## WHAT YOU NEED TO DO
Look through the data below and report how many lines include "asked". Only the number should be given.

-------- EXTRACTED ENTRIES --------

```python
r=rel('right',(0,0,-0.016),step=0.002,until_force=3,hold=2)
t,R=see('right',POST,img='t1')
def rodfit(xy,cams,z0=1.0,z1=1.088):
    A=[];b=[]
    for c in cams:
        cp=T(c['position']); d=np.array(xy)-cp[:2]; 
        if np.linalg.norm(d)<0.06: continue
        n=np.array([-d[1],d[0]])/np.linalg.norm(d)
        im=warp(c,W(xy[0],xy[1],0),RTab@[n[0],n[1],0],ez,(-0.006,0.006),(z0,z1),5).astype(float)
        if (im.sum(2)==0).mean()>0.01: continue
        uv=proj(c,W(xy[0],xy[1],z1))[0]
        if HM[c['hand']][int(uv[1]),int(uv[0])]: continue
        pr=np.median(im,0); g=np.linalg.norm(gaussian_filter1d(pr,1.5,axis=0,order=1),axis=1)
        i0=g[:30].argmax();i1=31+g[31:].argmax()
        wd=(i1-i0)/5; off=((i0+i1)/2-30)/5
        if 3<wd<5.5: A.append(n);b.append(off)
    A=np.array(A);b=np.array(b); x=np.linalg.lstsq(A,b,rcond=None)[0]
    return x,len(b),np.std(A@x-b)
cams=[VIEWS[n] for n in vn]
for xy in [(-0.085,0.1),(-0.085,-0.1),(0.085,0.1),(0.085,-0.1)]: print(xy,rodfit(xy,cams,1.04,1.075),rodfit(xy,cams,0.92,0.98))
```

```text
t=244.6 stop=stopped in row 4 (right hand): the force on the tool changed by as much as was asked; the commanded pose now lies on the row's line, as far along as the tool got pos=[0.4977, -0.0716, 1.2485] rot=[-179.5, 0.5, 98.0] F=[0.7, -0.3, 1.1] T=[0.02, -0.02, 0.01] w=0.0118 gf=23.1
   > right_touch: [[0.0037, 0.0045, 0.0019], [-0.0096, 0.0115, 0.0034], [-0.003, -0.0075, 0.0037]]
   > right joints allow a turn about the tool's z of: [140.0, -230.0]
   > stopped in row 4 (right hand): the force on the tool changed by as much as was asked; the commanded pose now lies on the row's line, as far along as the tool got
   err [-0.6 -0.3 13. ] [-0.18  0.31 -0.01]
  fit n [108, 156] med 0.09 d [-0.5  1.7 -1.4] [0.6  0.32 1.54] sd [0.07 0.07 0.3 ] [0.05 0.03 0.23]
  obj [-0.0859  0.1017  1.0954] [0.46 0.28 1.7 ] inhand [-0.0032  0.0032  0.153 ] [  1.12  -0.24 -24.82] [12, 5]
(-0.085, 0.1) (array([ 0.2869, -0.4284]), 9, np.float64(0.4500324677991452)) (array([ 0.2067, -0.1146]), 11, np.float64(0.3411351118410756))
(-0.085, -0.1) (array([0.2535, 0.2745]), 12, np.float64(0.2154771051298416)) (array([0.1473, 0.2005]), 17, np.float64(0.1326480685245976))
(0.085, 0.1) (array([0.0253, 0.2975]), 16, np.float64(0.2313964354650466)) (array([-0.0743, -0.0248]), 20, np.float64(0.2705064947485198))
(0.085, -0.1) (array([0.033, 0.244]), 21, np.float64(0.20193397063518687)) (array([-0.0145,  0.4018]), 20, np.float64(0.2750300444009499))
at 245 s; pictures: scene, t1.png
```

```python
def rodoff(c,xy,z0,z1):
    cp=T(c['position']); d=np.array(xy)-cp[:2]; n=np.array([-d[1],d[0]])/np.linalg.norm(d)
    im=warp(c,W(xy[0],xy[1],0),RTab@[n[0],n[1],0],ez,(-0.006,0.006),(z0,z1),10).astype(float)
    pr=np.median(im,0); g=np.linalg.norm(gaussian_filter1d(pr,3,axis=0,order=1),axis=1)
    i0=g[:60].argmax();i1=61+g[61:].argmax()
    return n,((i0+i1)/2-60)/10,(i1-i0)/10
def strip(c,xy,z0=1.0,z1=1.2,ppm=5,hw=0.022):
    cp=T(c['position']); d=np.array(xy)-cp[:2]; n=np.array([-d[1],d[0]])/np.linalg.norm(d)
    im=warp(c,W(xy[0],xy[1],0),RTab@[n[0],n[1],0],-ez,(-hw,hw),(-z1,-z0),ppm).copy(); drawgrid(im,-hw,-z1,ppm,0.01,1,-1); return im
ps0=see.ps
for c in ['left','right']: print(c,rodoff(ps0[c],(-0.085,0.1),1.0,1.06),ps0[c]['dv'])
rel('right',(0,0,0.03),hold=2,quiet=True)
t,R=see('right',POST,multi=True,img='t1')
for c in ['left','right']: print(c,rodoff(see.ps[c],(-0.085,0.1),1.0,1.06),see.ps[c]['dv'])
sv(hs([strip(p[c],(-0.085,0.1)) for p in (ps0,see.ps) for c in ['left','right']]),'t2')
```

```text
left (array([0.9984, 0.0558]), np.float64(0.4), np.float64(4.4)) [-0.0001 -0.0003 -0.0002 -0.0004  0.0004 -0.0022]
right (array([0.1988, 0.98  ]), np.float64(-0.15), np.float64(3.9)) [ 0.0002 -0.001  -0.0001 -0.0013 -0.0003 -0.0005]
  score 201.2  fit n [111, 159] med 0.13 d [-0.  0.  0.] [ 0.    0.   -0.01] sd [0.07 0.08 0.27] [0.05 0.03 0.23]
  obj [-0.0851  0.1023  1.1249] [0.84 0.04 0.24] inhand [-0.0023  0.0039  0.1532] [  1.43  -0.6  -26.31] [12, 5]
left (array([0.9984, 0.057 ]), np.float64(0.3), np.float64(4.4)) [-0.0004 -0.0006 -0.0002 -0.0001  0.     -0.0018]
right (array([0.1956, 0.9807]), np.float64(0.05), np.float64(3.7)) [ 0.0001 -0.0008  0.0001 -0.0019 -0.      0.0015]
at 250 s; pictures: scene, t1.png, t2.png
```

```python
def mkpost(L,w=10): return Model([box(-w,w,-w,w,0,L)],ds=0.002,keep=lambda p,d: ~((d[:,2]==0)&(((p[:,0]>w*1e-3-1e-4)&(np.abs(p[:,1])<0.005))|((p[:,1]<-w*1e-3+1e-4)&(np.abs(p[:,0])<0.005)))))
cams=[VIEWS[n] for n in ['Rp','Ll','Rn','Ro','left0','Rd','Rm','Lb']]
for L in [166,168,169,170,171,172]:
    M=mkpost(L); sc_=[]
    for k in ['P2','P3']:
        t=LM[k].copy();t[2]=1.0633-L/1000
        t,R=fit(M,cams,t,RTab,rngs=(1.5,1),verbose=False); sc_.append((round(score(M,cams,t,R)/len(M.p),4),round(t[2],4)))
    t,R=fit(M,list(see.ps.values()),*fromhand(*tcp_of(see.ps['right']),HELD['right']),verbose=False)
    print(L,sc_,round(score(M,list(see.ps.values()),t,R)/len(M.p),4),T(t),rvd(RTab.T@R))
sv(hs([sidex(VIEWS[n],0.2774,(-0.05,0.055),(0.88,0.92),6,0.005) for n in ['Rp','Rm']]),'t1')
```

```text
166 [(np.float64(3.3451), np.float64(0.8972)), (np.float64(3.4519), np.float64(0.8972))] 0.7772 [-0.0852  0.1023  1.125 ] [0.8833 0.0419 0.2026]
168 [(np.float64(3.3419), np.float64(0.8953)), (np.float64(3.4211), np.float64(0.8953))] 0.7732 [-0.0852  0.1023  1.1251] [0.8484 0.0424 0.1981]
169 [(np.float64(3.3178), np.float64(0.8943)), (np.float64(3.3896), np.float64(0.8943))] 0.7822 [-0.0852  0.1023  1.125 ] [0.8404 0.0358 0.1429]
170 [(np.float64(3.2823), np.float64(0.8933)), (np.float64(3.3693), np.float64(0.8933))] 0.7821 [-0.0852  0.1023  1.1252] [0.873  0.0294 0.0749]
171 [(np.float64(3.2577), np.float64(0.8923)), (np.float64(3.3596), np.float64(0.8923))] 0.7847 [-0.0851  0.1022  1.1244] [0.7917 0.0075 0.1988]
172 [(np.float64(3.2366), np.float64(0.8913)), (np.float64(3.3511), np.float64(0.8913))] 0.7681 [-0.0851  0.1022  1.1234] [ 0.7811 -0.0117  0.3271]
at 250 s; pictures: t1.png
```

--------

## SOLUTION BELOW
2